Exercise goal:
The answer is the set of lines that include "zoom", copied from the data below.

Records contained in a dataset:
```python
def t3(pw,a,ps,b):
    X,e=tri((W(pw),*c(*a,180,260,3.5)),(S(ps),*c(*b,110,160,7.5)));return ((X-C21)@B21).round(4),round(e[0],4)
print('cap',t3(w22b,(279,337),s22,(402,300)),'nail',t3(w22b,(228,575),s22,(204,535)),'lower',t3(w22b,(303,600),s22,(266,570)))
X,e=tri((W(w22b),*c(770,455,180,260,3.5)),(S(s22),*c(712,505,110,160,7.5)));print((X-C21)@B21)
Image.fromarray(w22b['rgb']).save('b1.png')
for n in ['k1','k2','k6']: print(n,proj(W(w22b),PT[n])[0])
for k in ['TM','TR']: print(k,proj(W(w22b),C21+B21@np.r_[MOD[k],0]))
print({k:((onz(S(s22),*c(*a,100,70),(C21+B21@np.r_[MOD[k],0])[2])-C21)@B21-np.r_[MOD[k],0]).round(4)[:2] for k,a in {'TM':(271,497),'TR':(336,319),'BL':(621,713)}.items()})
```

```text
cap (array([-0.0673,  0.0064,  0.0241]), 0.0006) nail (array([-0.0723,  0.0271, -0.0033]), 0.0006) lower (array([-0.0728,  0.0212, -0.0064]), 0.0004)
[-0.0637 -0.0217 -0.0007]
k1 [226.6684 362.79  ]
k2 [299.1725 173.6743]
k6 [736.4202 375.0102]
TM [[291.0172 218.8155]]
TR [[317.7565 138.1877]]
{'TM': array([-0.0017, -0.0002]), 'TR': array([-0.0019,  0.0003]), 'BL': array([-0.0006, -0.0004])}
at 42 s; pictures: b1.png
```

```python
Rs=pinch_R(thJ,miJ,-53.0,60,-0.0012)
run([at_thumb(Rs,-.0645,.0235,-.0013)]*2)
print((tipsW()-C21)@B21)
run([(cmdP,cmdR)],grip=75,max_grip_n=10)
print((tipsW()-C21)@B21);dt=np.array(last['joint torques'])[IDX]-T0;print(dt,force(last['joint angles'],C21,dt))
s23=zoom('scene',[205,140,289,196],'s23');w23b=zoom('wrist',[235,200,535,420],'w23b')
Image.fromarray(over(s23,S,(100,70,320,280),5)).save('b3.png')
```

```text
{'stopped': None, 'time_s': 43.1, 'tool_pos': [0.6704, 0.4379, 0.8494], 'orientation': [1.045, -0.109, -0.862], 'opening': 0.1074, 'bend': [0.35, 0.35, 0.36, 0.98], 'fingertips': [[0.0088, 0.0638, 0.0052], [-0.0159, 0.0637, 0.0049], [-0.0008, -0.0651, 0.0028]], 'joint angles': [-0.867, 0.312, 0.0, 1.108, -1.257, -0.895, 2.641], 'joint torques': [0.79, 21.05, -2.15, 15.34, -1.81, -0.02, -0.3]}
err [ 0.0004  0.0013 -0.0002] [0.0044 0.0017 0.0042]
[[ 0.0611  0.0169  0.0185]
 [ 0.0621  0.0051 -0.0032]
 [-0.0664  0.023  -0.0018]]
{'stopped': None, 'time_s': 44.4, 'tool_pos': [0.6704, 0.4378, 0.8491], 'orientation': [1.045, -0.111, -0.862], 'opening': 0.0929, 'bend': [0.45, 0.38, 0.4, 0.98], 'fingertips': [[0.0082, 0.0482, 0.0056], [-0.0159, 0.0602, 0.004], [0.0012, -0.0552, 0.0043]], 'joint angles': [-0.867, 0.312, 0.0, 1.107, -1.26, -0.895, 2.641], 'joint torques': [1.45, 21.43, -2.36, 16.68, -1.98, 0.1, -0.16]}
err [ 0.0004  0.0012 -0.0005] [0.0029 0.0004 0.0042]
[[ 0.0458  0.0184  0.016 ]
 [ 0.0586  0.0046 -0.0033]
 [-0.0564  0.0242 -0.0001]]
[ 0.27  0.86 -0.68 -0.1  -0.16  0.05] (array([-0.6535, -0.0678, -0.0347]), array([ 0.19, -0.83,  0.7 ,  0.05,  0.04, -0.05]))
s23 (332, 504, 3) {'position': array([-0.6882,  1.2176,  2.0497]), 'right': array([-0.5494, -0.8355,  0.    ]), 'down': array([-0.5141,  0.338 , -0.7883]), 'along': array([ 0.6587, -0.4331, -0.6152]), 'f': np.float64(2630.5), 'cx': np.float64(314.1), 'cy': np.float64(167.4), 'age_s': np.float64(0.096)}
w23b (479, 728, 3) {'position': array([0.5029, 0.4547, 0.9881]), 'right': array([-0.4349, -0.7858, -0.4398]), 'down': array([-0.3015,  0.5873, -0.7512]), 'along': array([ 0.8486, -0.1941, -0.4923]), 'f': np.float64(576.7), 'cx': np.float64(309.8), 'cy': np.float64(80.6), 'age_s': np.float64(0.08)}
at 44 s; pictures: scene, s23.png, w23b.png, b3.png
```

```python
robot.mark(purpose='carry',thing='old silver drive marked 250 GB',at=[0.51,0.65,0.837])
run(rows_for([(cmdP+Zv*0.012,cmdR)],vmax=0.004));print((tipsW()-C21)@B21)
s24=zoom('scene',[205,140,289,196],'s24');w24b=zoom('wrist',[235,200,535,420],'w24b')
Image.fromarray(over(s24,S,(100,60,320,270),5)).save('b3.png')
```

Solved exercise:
s23=zoom('scene',[205,140,289,196],'s23');w23b=zoom('wrist',[235,200,535,420],'w23b')
s24=zoom('scene',[205,140,289,196],'s24');w24b=zoom('wrist',[235,200,535,420],'w24b')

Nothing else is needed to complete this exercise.